A great deal of what drives sociopolitical life in the U.S. has more to do with core beliefs regarding humanity's nature as a whole viz. good and evil rather than the visages of left and right. On one side, there are the people who believe humanity is inherently flawed, that we all can't be trusted, that we need to be governed. (Note that this belief straddles both left and right, both historically and presently: this applies to Lenin as much as it does to Cheney.) On the other side, there are those who believe in our inherent goodness, that generosity is a prevalent attribute, that true democracy is nurtured from the ground up: the Zinns and Kuciniches (and yes, Ron Pauls, his backward views on abortion and “the border” notwithstanding) of the world. Unfortunately for the adherents of both sides of this debate, human beings appear to be capable of vast acts of kindness as well as unspeakable cruelty. As is evidenced by landmark studies such as the Milgram and Stanford Prison Experiments, cruelty is tied as much to circumstance as it is to individual beliefs or character, while more recent research indicates inherent human tendencies towards mutual support systems and cooperation [1].
Is it possible that “good vs. evil” when presented in an absolutist fashion is not complex enough to embody the emotional and psychological realities that we contend with daily?
Consider a frequent example used to uphold this dichotomy: the consequences of wars throughout the 20th century, especially World War II. Axis? Evil. Allies? Good – simply because in order to defeat the ravages of unchecked malevolence, you need a benevolent force to defeat it. The consequence of casting all moments following WWII in this light is that it obscures whatever future crimes against humanity that may be occurring, including many of the ones that lie directly under our noses – Iraq, Katrina, Palestine – as well as the ones that have been with us for quite some time, but that were propelled into metastasis by Nazi Germany. (I will leave it to the reader to decypher how far this particular cancer has spread, and in what forms. Furthermore, this mapping of good vs. evil applies to canonic left/right ideology as well. For example, is individualism “good” and collectivism “evil,” or vice versa? This is an unmistakably false equation in both directions when you consider that what passes for good or evil in this instance largely depends on where you sit within the left/right divide.
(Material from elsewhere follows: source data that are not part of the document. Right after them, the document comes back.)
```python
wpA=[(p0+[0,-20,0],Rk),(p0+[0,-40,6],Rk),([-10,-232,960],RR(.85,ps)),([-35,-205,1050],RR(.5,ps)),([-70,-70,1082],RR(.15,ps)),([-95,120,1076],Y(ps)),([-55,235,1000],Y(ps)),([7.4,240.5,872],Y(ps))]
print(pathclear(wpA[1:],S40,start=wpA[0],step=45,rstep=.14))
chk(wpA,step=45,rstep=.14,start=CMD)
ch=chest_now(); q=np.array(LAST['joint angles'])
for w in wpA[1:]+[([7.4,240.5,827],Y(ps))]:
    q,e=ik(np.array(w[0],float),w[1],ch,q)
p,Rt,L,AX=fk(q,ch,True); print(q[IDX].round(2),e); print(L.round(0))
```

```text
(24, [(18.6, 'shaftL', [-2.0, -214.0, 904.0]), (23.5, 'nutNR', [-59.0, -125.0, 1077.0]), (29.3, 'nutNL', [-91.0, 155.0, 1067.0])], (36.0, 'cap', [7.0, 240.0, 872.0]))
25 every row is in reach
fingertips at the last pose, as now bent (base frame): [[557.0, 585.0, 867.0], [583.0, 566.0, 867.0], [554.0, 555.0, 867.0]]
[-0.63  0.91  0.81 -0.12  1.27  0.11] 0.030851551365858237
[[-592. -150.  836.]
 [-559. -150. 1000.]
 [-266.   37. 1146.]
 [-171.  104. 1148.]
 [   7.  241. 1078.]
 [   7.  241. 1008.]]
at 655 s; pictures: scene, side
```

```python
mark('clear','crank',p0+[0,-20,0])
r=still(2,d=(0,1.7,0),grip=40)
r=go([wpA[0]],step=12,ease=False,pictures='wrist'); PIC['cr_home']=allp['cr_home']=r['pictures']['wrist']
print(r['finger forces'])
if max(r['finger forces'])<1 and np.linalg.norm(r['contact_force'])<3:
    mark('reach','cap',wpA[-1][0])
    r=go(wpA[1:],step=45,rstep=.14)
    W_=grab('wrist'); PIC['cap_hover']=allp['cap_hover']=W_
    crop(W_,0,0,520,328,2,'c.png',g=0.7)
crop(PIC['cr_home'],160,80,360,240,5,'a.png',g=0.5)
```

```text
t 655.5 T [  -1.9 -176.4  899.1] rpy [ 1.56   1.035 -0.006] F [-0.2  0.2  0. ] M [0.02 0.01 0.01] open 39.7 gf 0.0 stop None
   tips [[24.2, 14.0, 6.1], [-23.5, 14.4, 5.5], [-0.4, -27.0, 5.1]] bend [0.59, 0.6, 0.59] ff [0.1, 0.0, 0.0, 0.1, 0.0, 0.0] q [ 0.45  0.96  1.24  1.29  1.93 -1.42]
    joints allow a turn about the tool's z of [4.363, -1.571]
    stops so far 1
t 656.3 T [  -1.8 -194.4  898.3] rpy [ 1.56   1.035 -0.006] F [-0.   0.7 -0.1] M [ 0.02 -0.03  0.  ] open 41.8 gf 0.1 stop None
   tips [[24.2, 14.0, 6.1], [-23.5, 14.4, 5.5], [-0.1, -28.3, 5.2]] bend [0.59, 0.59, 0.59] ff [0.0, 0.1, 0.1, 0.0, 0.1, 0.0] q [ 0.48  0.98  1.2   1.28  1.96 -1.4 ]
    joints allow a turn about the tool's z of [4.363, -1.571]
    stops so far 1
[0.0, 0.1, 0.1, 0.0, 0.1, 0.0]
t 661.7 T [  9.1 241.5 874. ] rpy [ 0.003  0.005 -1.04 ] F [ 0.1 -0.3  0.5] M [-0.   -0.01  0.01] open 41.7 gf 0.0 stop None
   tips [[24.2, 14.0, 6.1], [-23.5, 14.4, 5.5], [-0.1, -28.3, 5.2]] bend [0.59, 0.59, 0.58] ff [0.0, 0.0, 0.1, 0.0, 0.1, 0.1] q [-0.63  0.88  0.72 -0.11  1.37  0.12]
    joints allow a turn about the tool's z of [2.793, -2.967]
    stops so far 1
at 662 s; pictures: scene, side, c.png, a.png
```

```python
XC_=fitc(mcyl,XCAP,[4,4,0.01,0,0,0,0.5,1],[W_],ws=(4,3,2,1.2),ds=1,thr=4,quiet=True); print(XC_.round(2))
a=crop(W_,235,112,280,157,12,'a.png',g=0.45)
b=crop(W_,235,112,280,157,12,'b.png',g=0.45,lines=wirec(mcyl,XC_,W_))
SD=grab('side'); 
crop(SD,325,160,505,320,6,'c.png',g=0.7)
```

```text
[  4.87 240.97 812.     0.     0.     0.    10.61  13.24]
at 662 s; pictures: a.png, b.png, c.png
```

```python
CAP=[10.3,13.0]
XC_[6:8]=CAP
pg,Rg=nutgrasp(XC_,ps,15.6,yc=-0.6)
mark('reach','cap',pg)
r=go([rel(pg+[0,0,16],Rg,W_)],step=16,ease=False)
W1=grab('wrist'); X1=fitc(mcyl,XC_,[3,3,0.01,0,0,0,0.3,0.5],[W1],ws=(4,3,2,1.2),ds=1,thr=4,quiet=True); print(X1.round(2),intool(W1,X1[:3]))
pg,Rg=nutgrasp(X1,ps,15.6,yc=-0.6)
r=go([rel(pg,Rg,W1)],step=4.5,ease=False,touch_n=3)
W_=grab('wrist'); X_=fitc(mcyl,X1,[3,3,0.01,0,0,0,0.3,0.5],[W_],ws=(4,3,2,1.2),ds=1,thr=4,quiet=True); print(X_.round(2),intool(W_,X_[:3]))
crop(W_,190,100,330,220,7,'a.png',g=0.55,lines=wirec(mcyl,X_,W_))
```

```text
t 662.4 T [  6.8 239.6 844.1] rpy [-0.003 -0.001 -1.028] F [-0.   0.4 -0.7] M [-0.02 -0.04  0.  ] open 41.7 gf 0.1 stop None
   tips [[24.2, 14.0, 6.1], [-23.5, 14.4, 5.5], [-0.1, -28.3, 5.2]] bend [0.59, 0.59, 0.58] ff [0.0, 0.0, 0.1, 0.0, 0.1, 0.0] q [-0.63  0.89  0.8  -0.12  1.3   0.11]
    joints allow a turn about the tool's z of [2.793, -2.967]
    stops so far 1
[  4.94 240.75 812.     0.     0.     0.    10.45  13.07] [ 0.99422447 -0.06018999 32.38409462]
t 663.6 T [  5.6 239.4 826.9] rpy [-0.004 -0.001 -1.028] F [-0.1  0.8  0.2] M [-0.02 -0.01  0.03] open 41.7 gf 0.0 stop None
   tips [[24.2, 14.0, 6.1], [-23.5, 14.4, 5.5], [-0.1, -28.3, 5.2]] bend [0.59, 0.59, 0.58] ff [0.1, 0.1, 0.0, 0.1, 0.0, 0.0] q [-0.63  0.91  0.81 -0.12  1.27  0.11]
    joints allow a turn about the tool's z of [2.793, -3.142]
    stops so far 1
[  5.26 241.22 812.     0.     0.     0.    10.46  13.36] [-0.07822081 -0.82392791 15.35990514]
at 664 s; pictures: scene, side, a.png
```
The left (or again, what passes for such in the U.S.) is mostly about addressing the results of unchecked individualism in service to capital, along with touting a highly vocal yet mostly dulled and outmoded sense of collective purpose (think the aforementioned protests and such here), while the right tends to consist of misguided attempts to forge collective meaning (religious, traditionalist or otherwise), without much of a concern for the consequences of an individual's actions in the “free” market. The problem with framing individualism and collectivism in this way lies in the presumption that there
is a uniform answer that is applicable to all situations and to all people. Consider power law distribution[2], wisdom of crowds, the commons. All of these things are “collective,” but in ways that don't necessarily negate the individual. Conversely, consider that no one individual can survive without the assistance of others; ironically, this is most true of those who hold the most capital, whose grandiose hoardings of wealth depend on the subjugated labor of millions, “going Galt” notwithstanding.
Nevertheless, having a robust sense of self and one's purpose is critical. By this, I mean the kinds of self-actualization that emerge from breaking the multiple spells of work, production, schooling, family and sexual repression, not the navel-gazing menagerie of the new age movements from the 1970s onward. (If anything, much of the countercultural self-exploration in the late 20th century west is what led to the eventual shift towards up-with-the-self conservatism – first via Thatcher, then Reagan.) What I am asserting instead is akin to situationism (the politics of everyday life), combined with a critique of the mechanisms and apparatuses that control us a la Illich – with quite possibly a bit of Wilhelm Reich in the mix. In order to break the spell, deeper waters need to be chartered, on both the personal and interpersonal levels; it is by shattering the cacophony of myths promoted by the so-called mainstream that one discovers one's true nature.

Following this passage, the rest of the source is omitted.